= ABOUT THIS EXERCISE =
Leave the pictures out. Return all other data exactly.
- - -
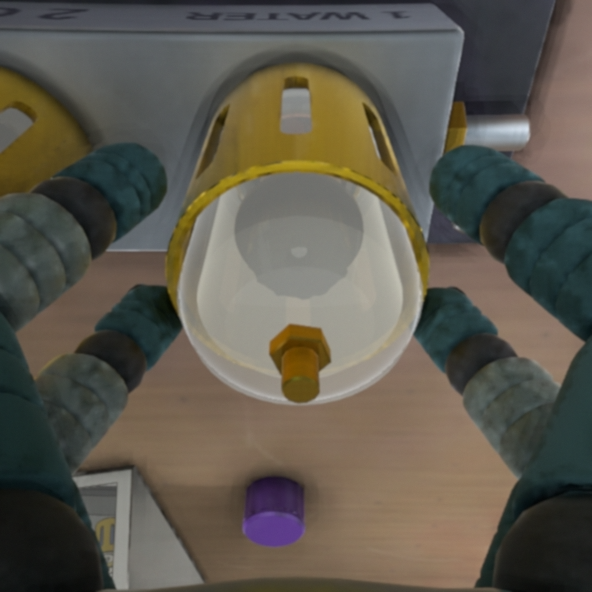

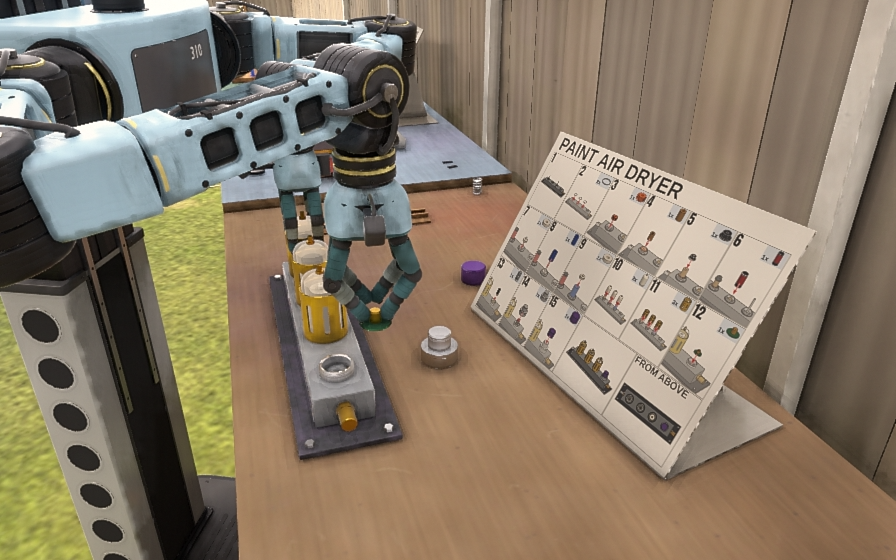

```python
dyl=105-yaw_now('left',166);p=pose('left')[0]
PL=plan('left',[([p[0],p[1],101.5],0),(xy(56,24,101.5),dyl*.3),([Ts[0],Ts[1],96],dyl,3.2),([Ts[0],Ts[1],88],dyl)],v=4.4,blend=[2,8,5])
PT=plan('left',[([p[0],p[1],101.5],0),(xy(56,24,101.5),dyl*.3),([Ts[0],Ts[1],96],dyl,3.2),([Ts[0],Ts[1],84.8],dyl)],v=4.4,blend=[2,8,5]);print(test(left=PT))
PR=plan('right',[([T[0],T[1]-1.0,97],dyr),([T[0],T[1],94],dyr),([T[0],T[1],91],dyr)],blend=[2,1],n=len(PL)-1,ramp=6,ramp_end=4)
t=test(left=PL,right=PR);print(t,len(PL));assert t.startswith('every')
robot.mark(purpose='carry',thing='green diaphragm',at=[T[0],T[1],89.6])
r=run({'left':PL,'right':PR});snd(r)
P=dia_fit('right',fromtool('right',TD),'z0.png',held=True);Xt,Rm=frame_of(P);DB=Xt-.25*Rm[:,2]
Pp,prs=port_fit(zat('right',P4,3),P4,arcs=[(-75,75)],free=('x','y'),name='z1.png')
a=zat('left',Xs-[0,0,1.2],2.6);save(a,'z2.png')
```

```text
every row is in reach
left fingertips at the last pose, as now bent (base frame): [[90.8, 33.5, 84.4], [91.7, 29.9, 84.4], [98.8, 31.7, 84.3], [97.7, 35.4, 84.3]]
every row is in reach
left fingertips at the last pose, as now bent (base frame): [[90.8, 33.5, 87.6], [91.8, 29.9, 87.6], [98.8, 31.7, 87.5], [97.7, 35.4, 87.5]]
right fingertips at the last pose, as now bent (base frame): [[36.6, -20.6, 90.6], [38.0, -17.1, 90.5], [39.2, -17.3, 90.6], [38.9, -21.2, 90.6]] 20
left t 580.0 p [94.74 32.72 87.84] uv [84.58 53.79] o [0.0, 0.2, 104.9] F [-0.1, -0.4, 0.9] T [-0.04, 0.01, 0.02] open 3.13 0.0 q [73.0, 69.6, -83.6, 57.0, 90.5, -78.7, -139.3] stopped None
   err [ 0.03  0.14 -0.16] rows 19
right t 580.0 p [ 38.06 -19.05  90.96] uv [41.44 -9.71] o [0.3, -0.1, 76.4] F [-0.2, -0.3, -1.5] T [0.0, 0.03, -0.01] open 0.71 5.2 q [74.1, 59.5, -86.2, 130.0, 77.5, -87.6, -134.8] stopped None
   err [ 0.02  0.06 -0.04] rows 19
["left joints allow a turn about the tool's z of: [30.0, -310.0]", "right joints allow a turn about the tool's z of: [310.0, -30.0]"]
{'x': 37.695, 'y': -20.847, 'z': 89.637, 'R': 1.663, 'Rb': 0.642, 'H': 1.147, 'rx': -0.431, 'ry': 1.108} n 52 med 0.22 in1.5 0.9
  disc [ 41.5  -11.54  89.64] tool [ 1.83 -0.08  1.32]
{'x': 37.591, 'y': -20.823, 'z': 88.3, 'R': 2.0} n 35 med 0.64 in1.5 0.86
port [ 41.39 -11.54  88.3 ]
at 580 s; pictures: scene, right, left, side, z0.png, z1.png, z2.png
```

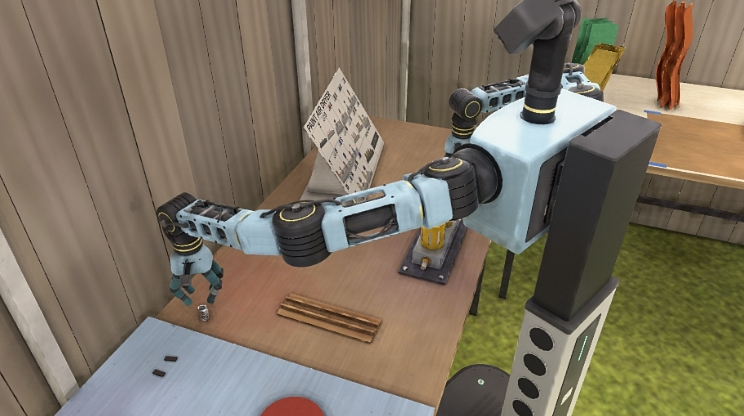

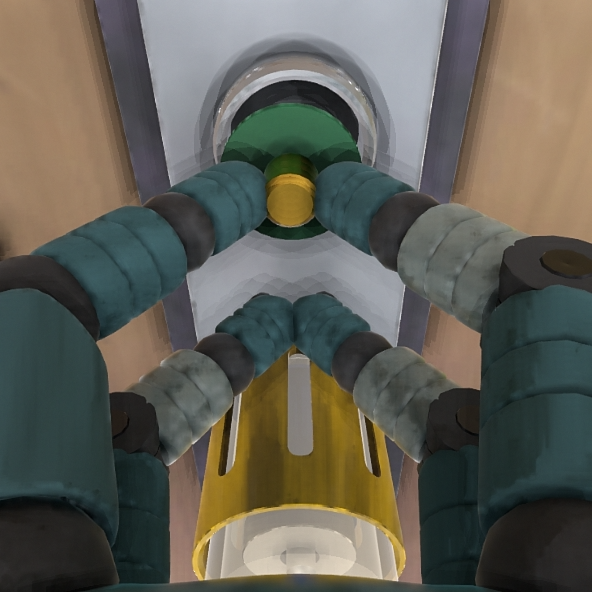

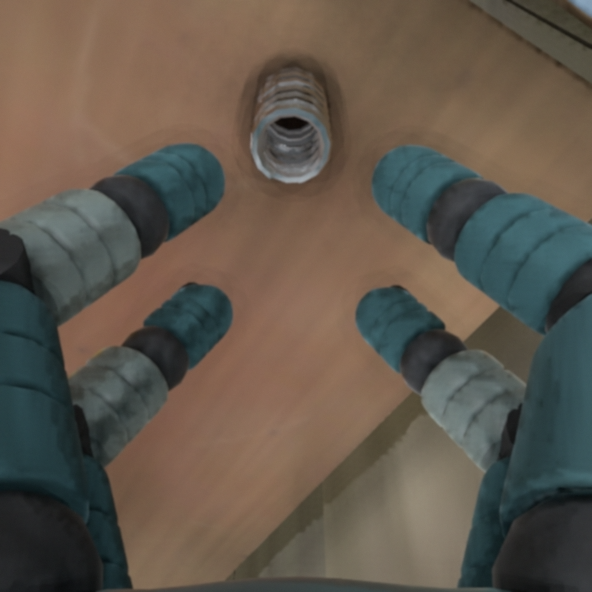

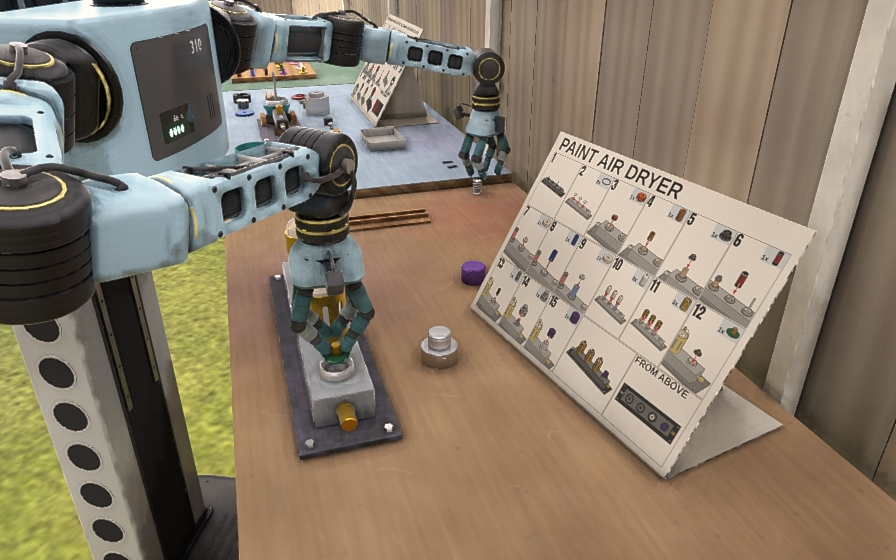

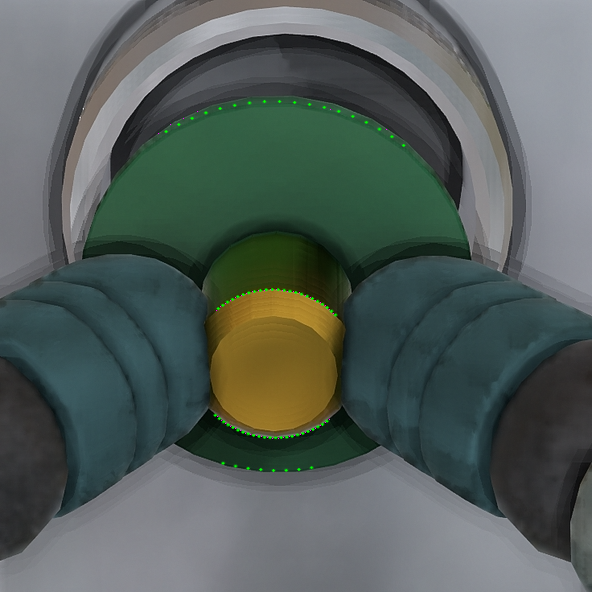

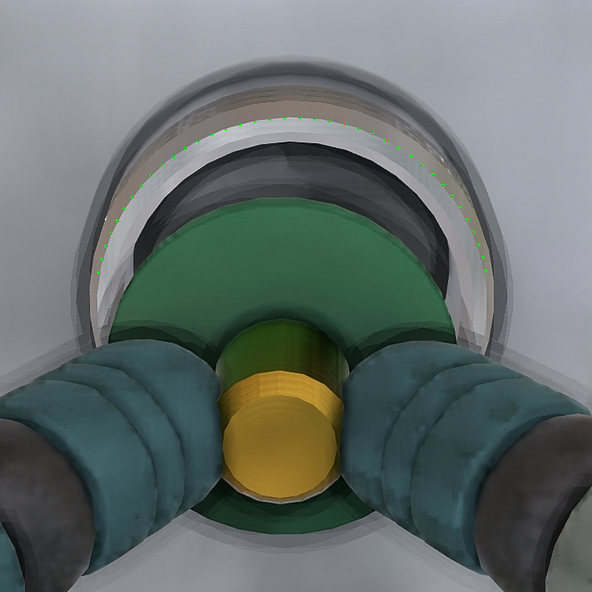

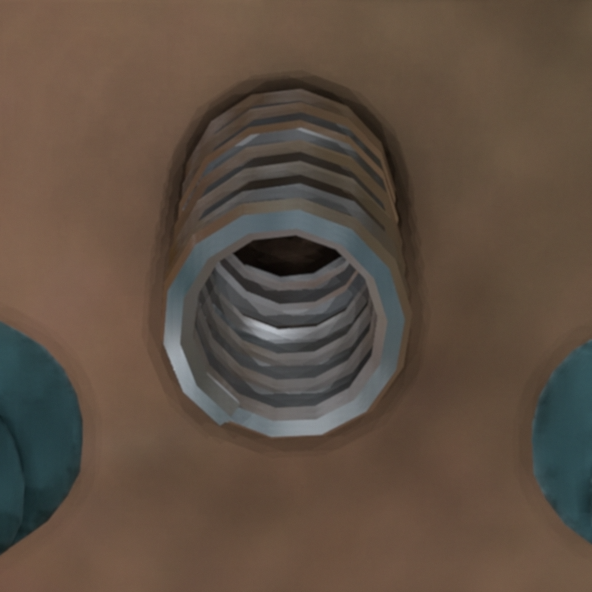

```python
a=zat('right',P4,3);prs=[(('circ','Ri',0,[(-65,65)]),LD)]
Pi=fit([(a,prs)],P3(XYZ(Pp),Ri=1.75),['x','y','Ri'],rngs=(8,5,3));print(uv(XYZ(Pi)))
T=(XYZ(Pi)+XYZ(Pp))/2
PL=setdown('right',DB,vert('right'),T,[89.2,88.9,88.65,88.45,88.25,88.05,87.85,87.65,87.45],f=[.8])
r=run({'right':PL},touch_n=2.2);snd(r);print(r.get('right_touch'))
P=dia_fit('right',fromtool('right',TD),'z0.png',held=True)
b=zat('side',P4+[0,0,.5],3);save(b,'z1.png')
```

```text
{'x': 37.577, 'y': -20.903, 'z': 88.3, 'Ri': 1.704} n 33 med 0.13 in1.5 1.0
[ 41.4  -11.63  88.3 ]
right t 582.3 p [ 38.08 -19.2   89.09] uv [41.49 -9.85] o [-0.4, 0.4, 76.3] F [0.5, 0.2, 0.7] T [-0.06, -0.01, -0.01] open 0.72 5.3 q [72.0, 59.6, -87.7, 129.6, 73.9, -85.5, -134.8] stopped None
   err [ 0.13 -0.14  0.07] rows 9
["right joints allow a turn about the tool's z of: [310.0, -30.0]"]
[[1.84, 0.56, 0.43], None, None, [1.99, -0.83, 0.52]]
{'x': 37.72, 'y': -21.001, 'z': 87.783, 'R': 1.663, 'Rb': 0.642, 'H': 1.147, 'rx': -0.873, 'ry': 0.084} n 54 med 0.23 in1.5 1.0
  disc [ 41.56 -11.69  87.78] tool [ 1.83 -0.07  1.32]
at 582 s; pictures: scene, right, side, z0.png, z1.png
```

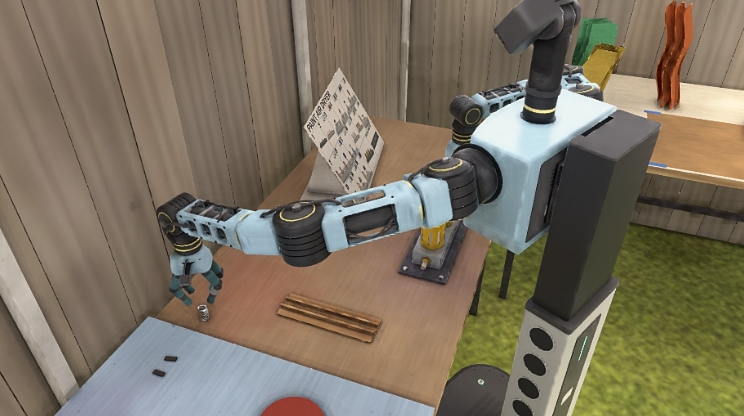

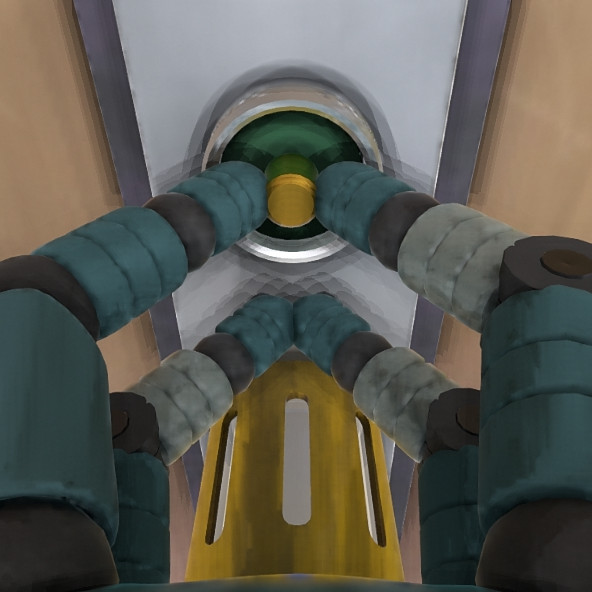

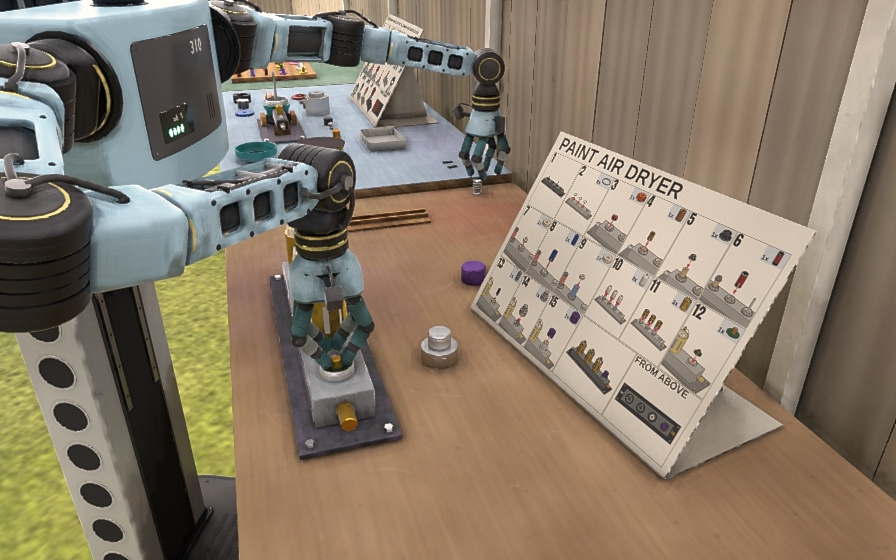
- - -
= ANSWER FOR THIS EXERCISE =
```python
dyl=105-yaw_now('left',166);p=pose('left')[0]
PL=plan('left',[([p[0],p[1],101.5],0),(xy(56,24,101.5),dyl*.3),([Ts[0],Ts[1],96],dyl,3.2),([Ts[0],Ts[1],88],dyl)],v=4.4,blend=[2,8,5])
PT=plan('left',[([p[0],p[1],101.5],0),(xy(56,24,101.5),dyl*.3),([Ts[0],Ts[1],96],dyl,3.2),([Ts[0],Ts[1],84.8],dyl)],v=4.4,blend=[2,8,5]);print(test(left=PT))
PR=plan('right',[([T[0],T[1]-1.0,97],dyr),([T[0],T[1],94],dyr),([T[0],T[1],91],dyr)],blend=[2,1],n=len(PL)-1,ramp=6,ramp_end=4)
t=test(left=PL,right=PR);print(t,len(PL));assert t.startswith('every')
robot.mark(purpose='carry',thing='green diaphragm',at=[T[0],T[1],89.6])
r=run({'left':PL,'right':PR});snd(r)
P=dia_fit('right',fromtool('right',TD),'z0.png',held=True);Xt,Rm=frame_of(P);DB=Xt-.25*Rm[:,2]
Pp,prs=port_fit(zat('right',P4,3),P4,arcs=[(-75,75)],free=('x','y'),name='z1.png')
a=zat('left',Xs-[0,0,1.2],2.6);save(a,'z2.png')
```

```text
every row is in reach
left fingertips at the last pose, as now bent (base frame): [[90.8, 33.5, 84.4], [91.7, 29.9, 84.4], [98.8, 31.7, 84.3], [97.7, 35.4, 84.3]]
every row is in reach
left fingertips at the last pose, as now bent (base frame): [[90.8, 33.5, 87.6], [91.8, 29.9, 87.6], [98.8, 31.7, 87.5], [97.7, 35.4, 87.5]]
right fingertips at the last pose, as now bent (base frame): [[36.6, -20.6, 90.6], [38.0, -17.1, 90.5], [39.2, -17.3, 90.6], [38.9, -21.2, 90.6]] 20
left t 580.0 p [94.74 32.72 87.84] uv [84.58 53.79] o [0.0, 0.2, 104.9] F [-0.1, -0.4, 0.9] T [-0.04, 0.01, 0.02] open 3.13 0.0 q [73.0, 69.6, -83.6, 57.0, 90.5, -78.7, -139.3] stopped None
   err [ 0.03  0.14 -0.16] rows 19
right t 580.0 p [ 38.06 -19.05  90.96] uv [41.44 -9.71] o [0.3, -0.1, 76.4] F [-0.2, -0.3, -1.5] T [0.0, 0.03, -0.01] open 0.71 5.2 q [74.1, 59.5, -86.2, 130.0, 77.5, -87.6, -134.8] stopped None
   err [ 0.02  0.06 -0.04] rows 19
["left joints allow a turn about the tool's z of: [30.0, -310.0]", "right joints allow a turn about the tool's z of: [310.0, -30.0]"]
{'x': 37.695, 'y': -20.847, 'z': 89.637, 'R': 1.663, 'Rb': 0.642, 'H': 1.147, 'rx': -0.431, 'ry': 1.108} n 52 med 0.22 in1.5 0.9
  disc [ 41.5  -11.54  89.64] tool [ 1.83 -0.08  1.32]
{'x': 37.591, 'y': -20.823, 'z': 88.3, 'R': 2.0} n 35 med 0.64 in1.5 0.86
port [ 41.39 -11.54  88.3 ]
at 580 s; pictures: scene, right, left, side, z0.png, z1.png, z2.png
```








```python
a=zat('right',P4,3);prs=[(('circ','Ri',0,[(-65,65)]),LD)]
Pi=fit([(a,prs)],P3(XYZ(Pp),Ri=1.75),['x','y','Ri'],rngs=(8,5,3));print(uv(XYZ(Pi)))
T=(XYZ(Pi)+XYZ(Pp))/2
PL=setdown('right',DB,vert('right'),T,[89.2,88.9,88.65,88.45,88.25,88.05,87.85,87.65,87.45],f=[.8])
r=run({'right':PL},touch_n=2.2);snd(r);print(r.get('right_touch'))
P=dia_fit('right',fromtool('right',TD),'z0.png',held=True)
b=zat('side',P4+[0,0,.5],3);save(b,'z1.png')
```

```text
{'x': 37.577, 'y': -20.903, 'z': 88.3, 'Ri': 1.704} n 33 med 0.13 in1.5 1.0
[ 41.4  -11.63  88.3 ]
right t 582.3 p [ 38.08 -19.2   89.09] uv [41.49 -9.85] o [-0.4, 0.4, 76.3] F [0.5, 0.2, 0.7] T [-0.06, -0.01, -0.01] open 0.72 5.3 q [72.0, 59.6, -87.7, 129.6, 73.9, -85.5, -134.8] stopped None
   err [ 0.13 -0.14  0.07] rows 9
["right joints allow a turn about the tool's z of: [310.0, -30.0]"]
[[1.84, 0.56, 0.43], None, None, [1.99, -0.83, 0.52]]
{'x': 37.72, 'y': -21.001, 'z': 87.783, 'R': 1.663, 'Rb': 0.642, 'H': 1.147, 'rx': -0.873, 'ry': 0.084} n 54 med 0.23 in1.5 1.0
  disc [ 41.56 -11.69  87.78] tool [ 1.83 -0.07  1.32]
at 582 s; pictures: scene, right, side, z0.png, z1.png
```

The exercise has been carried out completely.